Functional Tests in Play 2.4.6 when using compile time DI - scala

I'm using Play 2.4.6 with compile time dependency injection and ScalaTest. The controller's constructor has few parameters, and in an ApplicationLoader I create it.
Here is the code:
class BootstrapLoader extends ApplicationLoader {
def load(context: Context) = {
new AppComponents(context).application
}
}
class AppComponents(context: Context) extends BuiltInComponentsFromContext(context) with NingWSComponents {
lazy val router = new Routes(httpErrorHandler, authenticationController, applicationController, assets)
lazy val applicationController = new controllers.Application()
lazy val authenticationController = new controllers.Authentication()(configuration, wsApi.client)
lazy val assets = new controllers.Assets(httpErrorHandler)
}
class Authentication(implicit configuration: Configuration, val ws: WSClient) extends Controller {
def login = Action { implicit request =>
Unauthorized(s"${redirectUrl}")
}
}
class AuthenticationSpec extends PlaySpec with OneAppPerSuite {
implicit val configuration: Configuration = app.configuration
implicit val wsClient: WSClient = WS.client(app)
"when user not logged-in" should {
"return Status code Unauthorized(401) with redirect url" in {
1 mustEqual 2
}
}
}
When I'm running the test I'm getting the following error:
[info] Exception encountered when attempting to run a suite with class name: controllers.AuthenticationSpec *** ABORTED ***
[info] com.google.inject.ProvisionException: Unable to provision, see the following errors:
[info]
[info] 1) Could not find a suitable constructor in controllers.Authentication. Classes must have either one (and only one) constructor annotated with #Inject or a zero-argument constructor that is not private.
[info] at controllers.Authentication.class(Authentication.scala:19)
[info] while locating controllers.Authentication
[info] for parameter 1 at router.Routes.<init>(Routes.scala:35)
[info] while locating router.Routes
[info] while locating play.api.test.FakeRouterProvider
[info] while locating play.api.routing.Router
[info]
[info] 1 error
[info] at com.google.inject.internal.InjectorImpl$2.get(InjectorImpl.java:1025)
[info] at com.google.inject.internal.InjectorImpl.getInstance(InjectorImpl.java:1051)
[info] at play.api.inject.guice.GuiceInjector.instanceOf(GuiceInjectorBuilder.scala:321)
[info] at play.api.inject.guice.GuiceInjector.instanceOf(GuiceInjectorBuilder.scala:316)
[info] at play.api.Application$class.routes(Application.scala:112)
[info] at play.api.test.FakeApplication.routes(Fakes.scala:197)
[info] at play.api.Play$$anonfun$start$1.apply$mcV$sp(Play.scala:90)
[info] at play.api.Play$$anonfun$start$1.apply(Play.scala:87)
[info] at play.api.Play$$anonfun$start$1.apply(Play.scala:87)
[info] at play.utils.Threads$.withContextClassLoader(Threads.scala:21)
FakeApplication use GuiceApplicationBuilder, which of course does not work.
What should I do to run such tests?
Thanks

override implicit lazy val app = new BootstrapLoader().load(
ApplicationLoader.createContext(
new Environment(
new File("."), ApplicationLoader.getClass.getClassLoader, Mode.Test)))
It works in Play 2.5.1

You are getting an error because the tests are not even able to start a application.
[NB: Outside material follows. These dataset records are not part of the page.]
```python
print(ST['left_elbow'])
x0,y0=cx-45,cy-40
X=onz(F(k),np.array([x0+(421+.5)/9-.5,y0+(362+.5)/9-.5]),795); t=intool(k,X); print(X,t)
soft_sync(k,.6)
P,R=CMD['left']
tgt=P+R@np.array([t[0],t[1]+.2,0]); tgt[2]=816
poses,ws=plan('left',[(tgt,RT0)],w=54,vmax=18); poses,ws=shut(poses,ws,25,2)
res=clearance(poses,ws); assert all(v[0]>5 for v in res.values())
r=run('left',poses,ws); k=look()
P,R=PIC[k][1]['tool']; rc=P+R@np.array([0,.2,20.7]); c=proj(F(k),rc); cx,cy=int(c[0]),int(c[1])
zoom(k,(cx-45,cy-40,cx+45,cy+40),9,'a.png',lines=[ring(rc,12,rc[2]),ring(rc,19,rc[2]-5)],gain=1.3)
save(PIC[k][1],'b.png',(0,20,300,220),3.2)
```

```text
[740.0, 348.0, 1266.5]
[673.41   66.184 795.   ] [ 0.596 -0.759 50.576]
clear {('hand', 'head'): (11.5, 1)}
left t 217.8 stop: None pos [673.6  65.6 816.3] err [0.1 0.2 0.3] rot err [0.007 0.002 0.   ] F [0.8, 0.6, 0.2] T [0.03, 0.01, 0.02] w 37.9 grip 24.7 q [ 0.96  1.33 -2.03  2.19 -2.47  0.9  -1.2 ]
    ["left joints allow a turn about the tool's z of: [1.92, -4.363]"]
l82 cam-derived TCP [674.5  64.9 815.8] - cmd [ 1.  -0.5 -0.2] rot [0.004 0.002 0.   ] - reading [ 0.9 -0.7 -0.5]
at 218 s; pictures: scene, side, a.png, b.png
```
That is happening because you are using Dependency Injection in your controllers (as the error message suggests) and you need to declare them as classes, instead of as objects. As you can see at the docs:
package controllers
import play.api.mvc._
class Application extends Controller {
def index = Action {
Ok("It works!")
}
}
If your controller has some dependency to be injected, you should use the #Inject annotation in your controller constructor (again, please see the docs). Per instance:
package controllers
import play.api.mvc._
import play.api.libs.ws._
import javax.inject._
class Application #Inject() (ws: WSClient) extends Controller {
// ...
}
You can also read the Compile Time Dependency Injection docs if you are using it instead of runtime DI.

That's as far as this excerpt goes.